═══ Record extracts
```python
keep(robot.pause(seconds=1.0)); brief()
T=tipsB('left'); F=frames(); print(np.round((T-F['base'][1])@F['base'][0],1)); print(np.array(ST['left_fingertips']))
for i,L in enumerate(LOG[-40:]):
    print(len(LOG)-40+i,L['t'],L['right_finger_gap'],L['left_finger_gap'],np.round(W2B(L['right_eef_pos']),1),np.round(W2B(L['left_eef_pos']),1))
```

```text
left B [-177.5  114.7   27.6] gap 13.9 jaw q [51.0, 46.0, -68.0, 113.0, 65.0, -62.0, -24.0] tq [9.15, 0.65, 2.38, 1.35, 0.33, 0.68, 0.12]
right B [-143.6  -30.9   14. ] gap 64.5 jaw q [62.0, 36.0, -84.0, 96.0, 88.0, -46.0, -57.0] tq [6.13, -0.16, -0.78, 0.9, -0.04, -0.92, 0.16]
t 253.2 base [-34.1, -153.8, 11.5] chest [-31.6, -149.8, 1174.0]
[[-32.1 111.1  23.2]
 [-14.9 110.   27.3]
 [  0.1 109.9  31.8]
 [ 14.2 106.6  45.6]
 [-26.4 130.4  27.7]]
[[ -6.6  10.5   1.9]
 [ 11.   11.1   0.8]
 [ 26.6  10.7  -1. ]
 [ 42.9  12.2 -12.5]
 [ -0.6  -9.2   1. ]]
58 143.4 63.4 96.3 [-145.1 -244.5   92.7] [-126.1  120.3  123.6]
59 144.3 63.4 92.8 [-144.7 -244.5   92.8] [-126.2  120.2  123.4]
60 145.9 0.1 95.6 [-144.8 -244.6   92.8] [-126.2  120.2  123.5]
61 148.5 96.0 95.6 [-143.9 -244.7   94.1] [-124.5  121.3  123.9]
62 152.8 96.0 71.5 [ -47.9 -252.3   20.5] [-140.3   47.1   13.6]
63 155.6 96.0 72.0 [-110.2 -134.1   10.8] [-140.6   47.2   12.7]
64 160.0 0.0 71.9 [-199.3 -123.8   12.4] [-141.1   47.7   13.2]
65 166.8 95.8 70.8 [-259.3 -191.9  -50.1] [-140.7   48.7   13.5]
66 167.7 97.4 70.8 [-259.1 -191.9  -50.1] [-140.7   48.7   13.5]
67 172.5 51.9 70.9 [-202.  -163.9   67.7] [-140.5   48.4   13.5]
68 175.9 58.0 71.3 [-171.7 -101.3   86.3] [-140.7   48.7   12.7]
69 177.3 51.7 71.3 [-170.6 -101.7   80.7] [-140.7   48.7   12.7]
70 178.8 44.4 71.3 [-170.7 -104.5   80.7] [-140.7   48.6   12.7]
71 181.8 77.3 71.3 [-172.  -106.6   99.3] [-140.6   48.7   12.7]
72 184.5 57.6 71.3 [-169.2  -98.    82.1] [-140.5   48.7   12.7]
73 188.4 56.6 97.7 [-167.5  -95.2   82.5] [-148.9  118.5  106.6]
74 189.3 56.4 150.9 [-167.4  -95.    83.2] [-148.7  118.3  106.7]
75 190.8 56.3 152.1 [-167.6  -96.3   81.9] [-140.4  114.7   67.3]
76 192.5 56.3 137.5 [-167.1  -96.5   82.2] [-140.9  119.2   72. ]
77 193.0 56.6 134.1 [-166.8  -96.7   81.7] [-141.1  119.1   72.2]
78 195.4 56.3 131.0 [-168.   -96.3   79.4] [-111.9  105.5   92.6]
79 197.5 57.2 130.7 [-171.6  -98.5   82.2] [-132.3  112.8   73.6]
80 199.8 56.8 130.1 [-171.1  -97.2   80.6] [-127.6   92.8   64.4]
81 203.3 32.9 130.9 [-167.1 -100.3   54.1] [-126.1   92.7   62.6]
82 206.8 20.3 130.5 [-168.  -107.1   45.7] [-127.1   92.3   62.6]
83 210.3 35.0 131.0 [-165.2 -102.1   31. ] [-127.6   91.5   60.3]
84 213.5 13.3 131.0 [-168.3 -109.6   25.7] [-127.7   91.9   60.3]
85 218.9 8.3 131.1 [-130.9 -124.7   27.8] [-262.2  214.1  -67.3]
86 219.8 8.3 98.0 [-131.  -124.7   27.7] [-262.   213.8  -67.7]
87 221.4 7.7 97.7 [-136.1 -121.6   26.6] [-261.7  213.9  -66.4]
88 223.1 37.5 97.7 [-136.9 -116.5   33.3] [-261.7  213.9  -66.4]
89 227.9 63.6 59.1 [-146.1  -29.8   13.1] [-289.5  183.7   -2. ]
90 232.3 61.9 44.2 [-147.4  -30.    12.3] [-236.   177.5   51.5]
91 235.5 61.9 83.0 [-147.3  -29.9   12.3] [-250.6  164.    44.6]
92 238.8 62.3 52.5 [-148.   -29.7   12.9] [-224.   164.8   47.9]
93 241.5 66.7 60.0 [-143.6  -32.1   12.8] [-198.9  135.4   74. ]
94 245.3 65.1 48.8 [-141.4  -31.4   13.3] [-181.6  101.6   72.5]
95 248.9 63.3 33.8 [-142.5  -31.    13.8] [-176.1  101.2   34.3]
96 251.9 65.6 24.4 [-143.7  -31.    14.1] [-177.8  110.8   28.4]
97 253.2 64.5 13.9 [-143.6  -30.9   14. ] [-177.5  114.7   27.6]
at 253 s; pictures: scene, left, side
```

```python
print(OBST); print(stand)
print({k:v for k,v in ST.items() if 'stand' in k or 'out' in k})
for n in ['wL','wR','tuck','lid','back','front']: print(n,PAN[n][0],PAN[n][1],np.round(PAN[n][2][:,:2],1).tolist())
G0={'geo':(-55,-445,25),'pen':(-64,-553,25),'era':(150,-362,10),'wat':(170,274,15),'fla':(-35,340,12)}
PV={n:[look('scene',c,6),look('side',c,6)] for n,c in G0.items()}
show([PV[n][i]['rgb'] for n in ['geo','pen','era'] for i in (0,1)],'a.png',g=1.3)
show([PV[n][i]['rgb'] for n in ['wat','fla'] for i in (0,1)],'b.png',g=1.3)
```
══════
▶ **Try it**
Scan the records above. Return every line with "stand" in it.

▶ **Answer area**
print(OBST); print(stand)
print({k:v for k,v in ST.items() if 'stand' in k or 'out' in k})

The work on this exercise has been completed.